We should be inexcusable if we omitted to notice the high importance of the labours of Laplace on the improvement of the lunar tables. The immediate object of this improvement was, in effect, the promotion of maritime intercourse between distant countries, and, what was indeed far superior to all considerations of mercantile interest, the preservation of the lives of mariners.

Thanks to a sagacity without parallel, to a perseverance which knew no limits, to an ardour always youthful and which communicated itself to able coadjutors, Laplace solved the celebrated problem of the longitude more completely than could have been hoped for in a scientific point of view, with greater precision than the art of navigation in its utmost refinement demanded. The ship, the sport of the winds and tempests, has no occasion, in the present day, to be afraid of losing itself in the immensity of the ocean. An intelligent glance at the starry vault indicates to the pilot, in every place and at every time, his distance from the meridian of Paris. The extreme perfection of the existing tables of the moon entitles Laplace to be ranked among the benefactors of humanity.[37]

In the beginning of the year 1611, Galileo supposed that he found in the eclipses of Jupiter's satellites a simple and rigorous solution of the famous problem of the longitude, and active negotiations were immediately commenced with the view of introducing the new method on board the numerous vessels of Spain and Holland. These negotiations failed. From the discussion it plainly appeared that the accurate observation of the eclipses of the satellites would require powerful telescopes; but such telescopes could not be employed on board a ship tossed about by the waves.

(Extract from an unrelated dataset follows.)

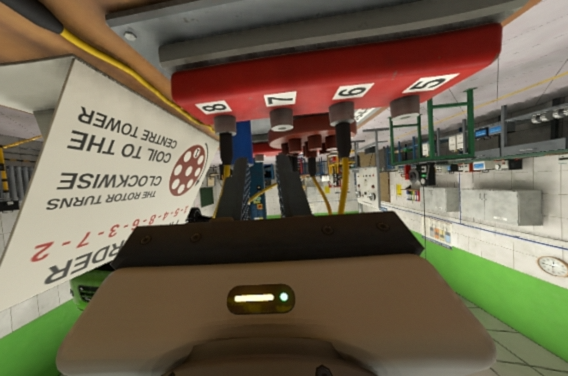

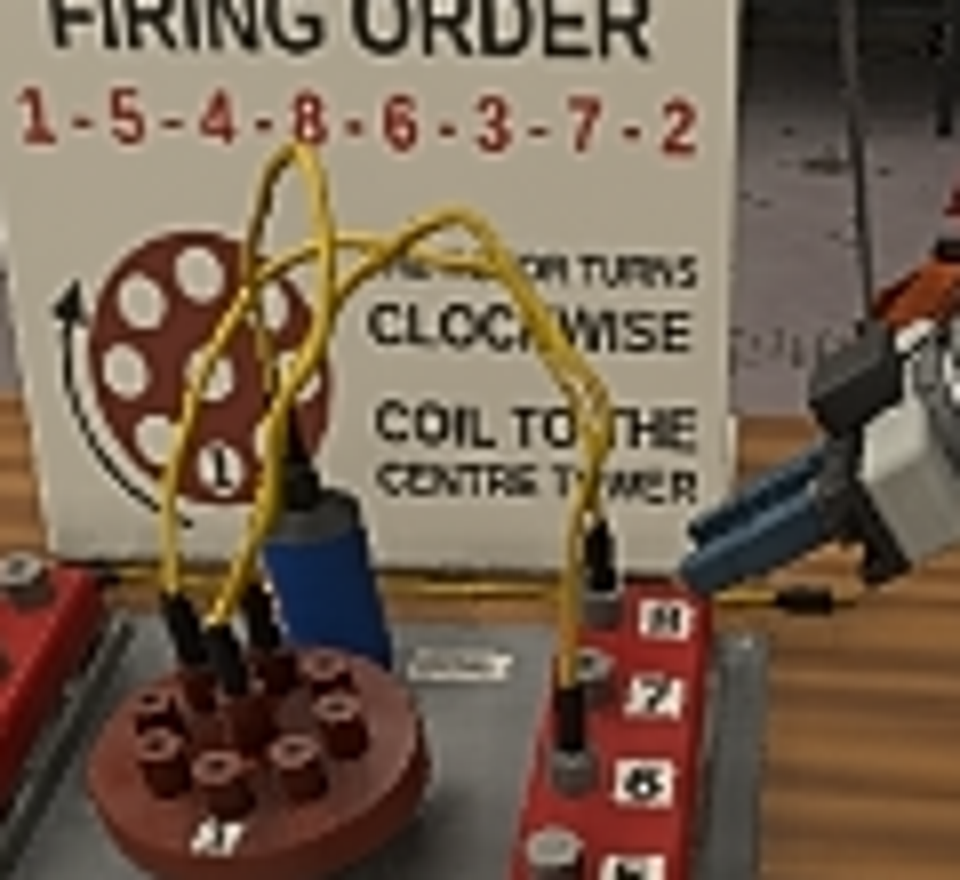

The method of Galileo seemed, at any rate, to retain all its advantages when applied on land, and to promise immense improvements to geography. These expectations were found to be premature. The movements of the satellites of Jupiter are not by any means so simple as the immortal inventor of the method of longitudes supposed them to be. It was necessary that three generations of astronomers and mathematicians should labour with perseverance in unfolding their most considerable perturbations. It was necessary, in fine, that the tables of those bodies should acquire all desirable and necessary precision, that Laplace should introduce into the midst of them the torch of mathematical analysis.

In the present day, the nautical ephemerides contain, several years in advance, the indication of the times of the eclipses and reappearances of Jupiter's satellites. Calculation does not yield in precision to direct observation. In this group of satellites, considered as an independent system of bodies, Laplace found a series of perturbations analogous to those which the planets experience. The rapidity of the revolutions unfolds, in a sufficiently short space of time, changes in this system which require centuries for their complete development in the solar system.

Although the satellites exhibit hardly an appreciable diameter even when viewed in the best telescopes, our illustrious countryman was enabled to determine their masses. Finally, he discovered certain simple relations of an extremely remarkable character between the movements of those bodies, which have been called the laws of Laplace. Posterity will not obliterate this designation; it will acknowledge the propriety of inscribing in the heavens the name of so great an astronomer beside that of Kepler.

Let us cite two or three of the laws of Laplace:—

If we add to the mean longitude of the first satellite twice that of the third, and subtract from the sum three times the mean longitude of the second, the result will be exactly equal to 180°.

Would it not be very extraordinary if the three satellites had been placed originally at the distances from Jupiter, and in the positions, with respect to each other, adapted for constantly and rigorously maintaining the foregoing relation? Laplace has replied to this question by showing that it is not necessary that this relation should have been rigorously true at the origin. The mutual action of the satellites would necessarily have reduced it to its present mathematical condition, if once the distances and the positions satisfied the law approximately.

This first law is equally true when we employ the synodical elements. It hence plainly results, that the first three satellites of Jupiter can never be all eclipsed at the same time. Bearing this in mind, we shall have no difficulty in apprehending the import of a celebrated observation of recent times, during which certain astronomers perceived the planet for a short time without any of his four satellites. This would not by any means authorize us in supposing the satellites to be eclipsed. A satellite disappears when it is projected upon the central part of the luminous disk of Jupiter, and also when it passes behind the opaque body of the planet.